A DNA-based blood panel developed by Exact Sciences and the Mayo Clinic accurately detected liver cancer across all stages of the disease and outperformed the most commonly used serum test in a phase 2 clinical validation study.
The assay tracks six methylated DNA markers found in blood plasma to detect hepatocellular carcinoma with 95% overall sensitivity: 75% for stage 0 disease, 93% at stage A, 93% at stage B, 96% at stage C and 100% at stage D.

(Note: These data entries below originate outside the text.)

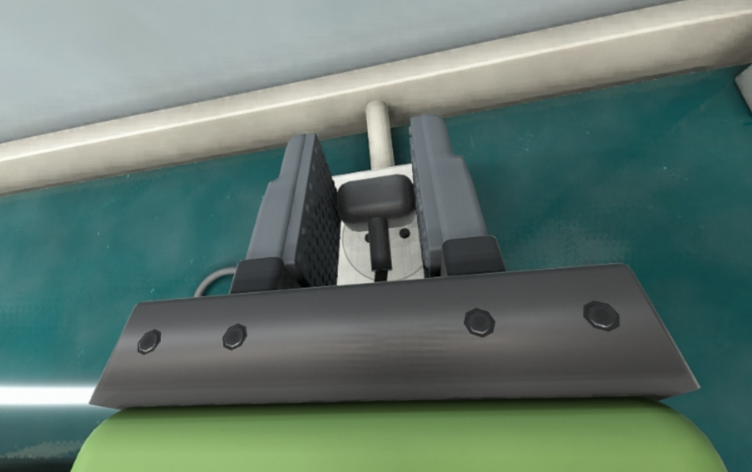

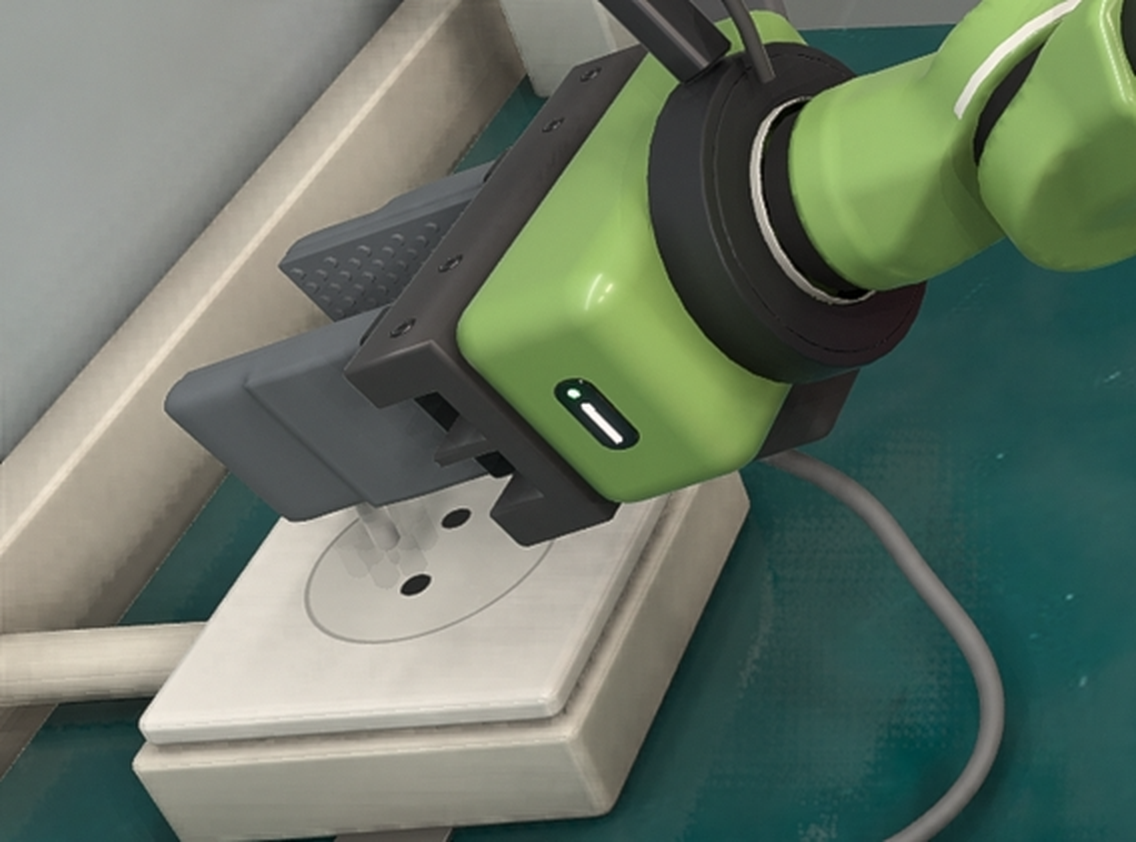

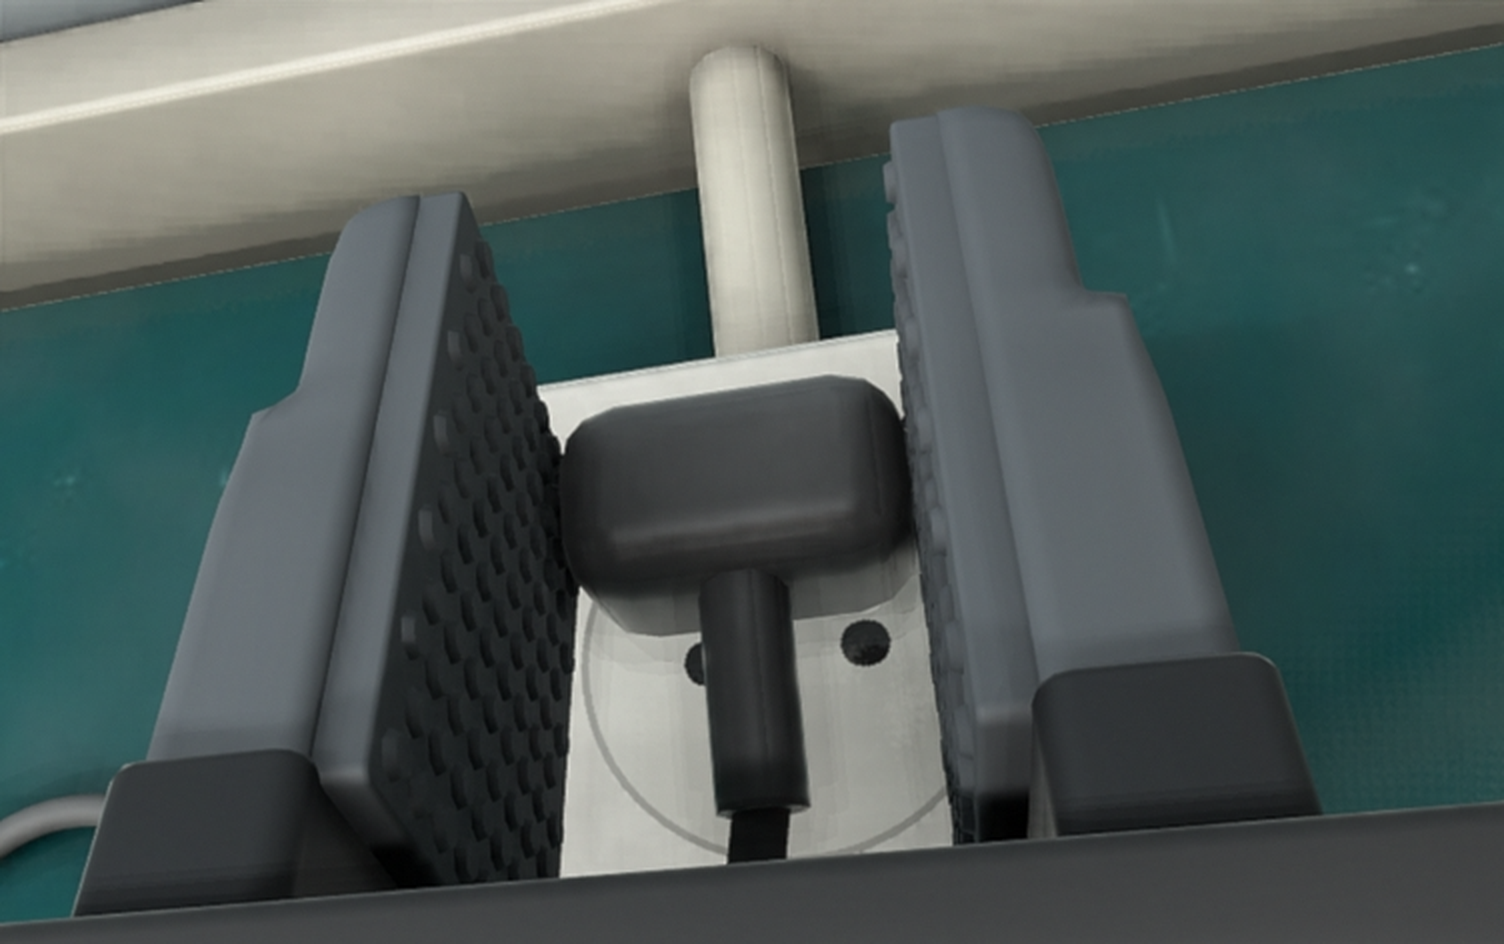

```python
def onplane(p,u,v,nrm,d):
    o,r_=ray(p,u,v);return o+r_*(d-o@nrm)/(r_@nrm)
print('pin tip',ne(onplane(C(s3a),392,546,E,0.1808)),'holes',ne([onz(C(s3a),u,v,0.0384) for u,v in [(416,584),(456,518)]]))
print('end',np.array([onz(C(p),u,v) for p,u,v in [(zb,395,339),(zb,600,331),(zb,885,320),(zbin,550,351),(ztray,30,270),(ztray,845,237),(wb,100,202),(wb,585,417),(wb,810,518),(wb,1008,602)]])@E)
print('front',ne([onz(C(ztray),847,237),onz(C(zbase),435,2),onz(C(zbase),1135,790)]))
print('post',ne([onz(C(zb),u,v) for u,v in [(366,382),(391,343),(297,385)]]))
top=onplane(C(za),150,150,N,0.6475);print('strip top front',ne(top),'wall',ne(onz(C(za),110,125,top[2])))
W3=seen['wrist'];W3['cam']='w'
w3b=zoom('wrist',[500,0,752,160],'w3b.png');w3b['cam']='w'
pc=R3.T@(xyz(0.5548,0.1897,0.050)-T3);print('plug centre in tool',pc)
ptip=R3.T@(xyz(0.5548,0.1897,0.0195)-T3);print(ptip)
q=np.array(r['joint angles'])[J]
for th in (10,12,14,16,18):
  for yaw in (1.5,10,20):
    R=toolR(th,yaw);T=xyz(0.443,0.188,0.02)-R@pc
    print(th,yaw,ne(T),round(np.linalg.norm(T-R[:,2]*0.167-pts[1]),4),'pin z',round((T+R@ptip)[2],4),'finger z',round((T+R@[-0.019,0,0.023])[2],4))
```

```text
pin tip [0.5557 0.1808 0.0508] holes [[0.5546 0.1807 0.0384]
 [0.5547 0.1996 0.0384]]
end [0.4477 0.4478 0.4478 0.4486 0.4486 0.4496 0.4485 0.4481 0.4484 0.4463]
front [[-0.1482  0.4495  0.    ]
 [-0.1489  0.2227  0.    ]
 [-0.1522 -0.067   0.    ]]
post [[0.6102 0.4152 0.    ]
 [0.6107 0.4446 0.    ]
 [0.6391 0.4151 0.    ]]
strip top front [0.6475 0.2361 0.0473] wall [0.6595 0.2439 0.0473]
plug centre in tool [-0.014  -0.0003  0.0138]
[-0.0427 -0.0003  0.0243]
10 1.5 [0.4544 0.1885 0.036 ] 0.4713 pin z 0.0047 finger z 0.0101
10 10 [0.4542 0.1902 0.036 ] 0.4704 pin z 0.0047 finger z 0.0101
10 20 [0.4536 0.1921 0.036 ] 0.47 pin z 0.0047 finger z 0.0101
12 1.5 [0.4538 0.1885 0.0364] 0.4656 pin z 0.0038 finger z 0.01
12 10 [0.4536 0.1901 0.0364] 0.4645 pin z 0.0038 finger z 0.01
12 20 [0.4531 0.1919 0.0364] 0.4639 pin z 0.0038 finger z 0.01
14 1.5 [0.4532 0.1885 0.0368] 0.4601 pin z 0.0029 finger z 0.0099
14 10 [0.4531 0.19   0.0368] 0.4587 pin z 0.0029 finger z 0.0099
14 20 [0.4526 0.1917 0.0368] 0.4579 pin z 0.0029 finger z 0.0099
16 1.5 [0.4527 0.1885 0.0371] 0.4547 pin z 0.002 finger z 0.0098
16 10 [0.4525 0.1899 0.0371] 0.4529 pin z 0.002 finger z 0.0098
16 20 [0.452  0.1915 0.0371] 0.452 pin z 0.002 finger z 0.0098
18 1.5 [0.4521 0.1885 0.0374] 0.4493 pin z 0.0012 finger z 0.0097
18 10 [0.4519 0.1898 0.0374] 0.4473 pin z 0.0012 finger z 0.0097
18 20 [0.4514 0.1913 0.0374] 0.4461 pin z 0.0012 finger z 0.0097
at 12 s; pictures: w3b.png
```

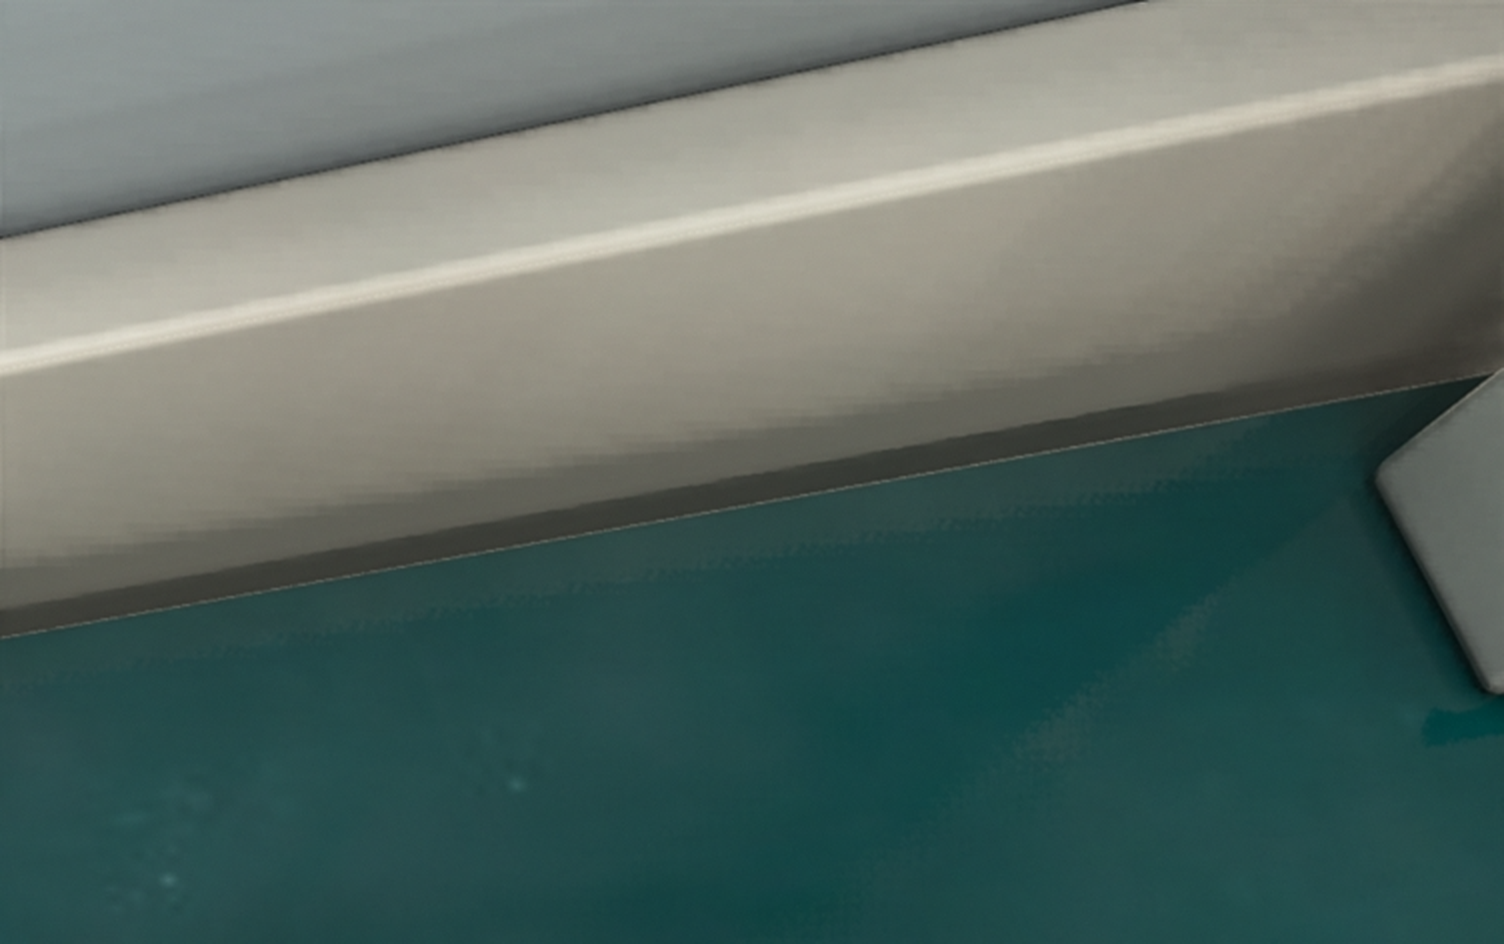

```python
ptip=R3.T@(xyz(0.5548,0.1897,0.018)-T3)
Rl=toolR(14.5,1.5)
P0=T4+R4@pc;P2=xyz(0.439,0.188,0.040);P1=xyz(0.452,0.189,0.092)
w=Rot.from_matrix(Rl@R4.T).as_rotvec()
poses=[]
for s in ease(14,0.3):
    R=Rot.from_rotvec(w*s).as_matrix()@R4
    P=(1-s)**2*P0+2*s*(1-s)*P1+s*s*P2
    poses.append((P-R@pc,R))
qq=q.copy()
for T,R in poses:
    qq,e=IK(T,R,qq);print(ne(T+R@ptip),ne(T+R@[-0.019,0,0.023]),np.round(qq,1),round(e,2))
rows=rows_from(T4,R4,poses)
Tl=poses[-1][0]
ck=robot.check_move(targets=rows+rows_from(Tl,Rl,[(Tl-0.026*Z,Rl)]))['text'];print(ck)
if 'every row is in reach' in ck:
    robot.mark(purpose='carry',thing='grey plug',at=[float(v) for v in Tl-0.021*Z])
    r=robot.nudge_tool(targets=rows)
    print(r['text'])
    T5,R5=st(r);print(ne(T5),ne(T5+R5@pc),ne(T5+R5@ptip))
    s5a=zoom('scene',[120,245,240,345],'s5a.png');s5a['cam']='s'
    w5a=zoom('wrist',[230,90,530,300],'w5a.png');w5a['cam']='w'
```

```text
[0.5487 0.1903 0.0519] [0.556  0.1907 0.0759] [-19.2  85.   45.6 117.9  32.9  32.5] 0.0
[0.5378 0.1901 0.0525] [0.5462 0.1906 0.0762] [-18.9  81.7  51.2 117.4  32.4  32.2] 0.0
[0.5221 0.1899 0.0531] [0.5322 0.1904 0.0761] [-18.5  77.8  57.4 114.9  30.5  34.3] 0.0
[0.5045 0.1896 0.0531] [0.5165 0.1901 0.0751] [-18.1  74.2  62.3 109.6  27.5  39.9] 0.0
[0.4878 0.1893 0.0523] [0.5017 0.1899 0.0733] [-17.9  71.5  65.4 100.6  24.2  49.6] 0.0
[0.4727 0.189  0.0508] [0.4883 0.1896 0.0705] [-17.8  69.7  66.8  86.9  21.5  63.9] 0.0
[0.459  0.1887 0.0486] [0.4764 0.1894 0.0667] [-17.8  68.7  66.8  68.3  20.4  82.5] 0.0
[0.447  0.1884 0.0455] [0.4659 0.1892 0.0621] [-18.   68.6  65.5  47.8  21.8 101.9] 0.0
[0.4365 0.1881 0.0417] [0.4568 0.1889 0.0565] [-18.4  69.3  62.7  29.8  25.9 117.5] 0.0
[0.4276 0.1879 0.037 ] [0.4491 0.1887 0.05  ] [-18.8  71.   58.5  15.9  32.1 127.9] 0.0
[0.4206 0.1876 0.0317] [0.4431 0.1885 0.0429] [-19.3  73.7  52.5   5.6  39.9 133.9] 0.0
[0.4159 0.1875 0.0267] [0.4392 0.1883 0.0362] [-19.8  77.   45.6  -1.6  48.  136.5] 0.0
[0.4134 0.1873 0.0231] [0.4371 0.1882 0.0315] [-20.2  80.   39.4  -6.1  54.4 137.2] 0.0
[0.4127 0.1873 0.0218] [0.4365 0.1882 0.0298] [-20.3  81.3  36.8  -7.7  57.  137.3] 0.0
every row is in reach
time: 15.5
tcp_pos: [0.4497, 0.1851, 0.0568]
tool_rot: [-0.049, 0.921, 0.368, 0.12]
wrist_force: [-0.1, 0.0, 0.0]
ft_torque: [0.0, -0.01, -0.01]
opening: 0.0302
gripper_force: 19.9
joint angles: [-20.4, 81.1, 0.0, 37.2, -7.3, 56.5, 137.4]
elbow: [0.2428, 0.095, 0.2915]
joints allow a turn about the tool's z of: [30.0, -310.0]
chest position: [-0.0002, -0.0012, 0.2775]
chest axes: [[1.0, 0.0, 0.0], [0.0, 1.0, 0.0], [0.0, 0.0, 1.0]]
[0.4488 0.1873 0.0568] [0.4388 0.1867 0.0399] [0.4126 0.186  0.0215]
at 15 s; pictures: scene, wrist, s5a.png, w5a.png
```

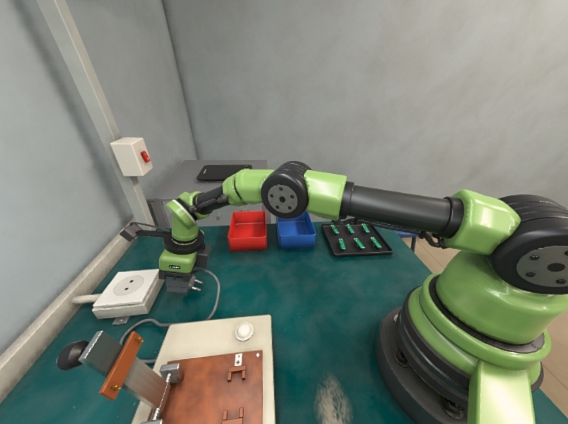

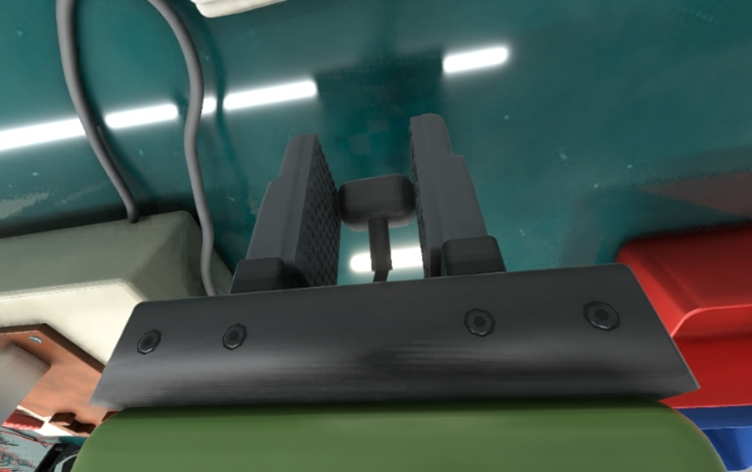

The panel's ability to avoid false positives was equally high, with 95% specificity in healthy controls and 86% in cirrhotic controls, and was more accurate than clinically ordered tests of serum alpha-fetoprotein levels. The data was unveiled in an oral presentation at the Digestive Disease Week meeting in Washington, D.C., by John Kisiel, M.D., an assistant professor of medicine at the Mayo Clinic.
Under a long-standing research collaboration between Exact Sciences and the Mayo Clinic, researchers used whole-methylome DNA sequencing to identify markers in HCC tissues. The assay was evaluated using frozen plasma samples from an independent archive, including 95 confirmed HCC cases, 51 cirrhotic controls and 98 controls with no liver disease or history of cancer.
Exact Sciences and the Mayo Clinic hope to further optimize the panel and plasma collection conditions prior to a phase 3 study.
Hepatocellular carcinoma is a growing cause of cancer-related death in the U.S., with five-year survival rates of less than 5% in late-stage disease; however that can be improved to 40% to 70% when the disease is screened and treated early.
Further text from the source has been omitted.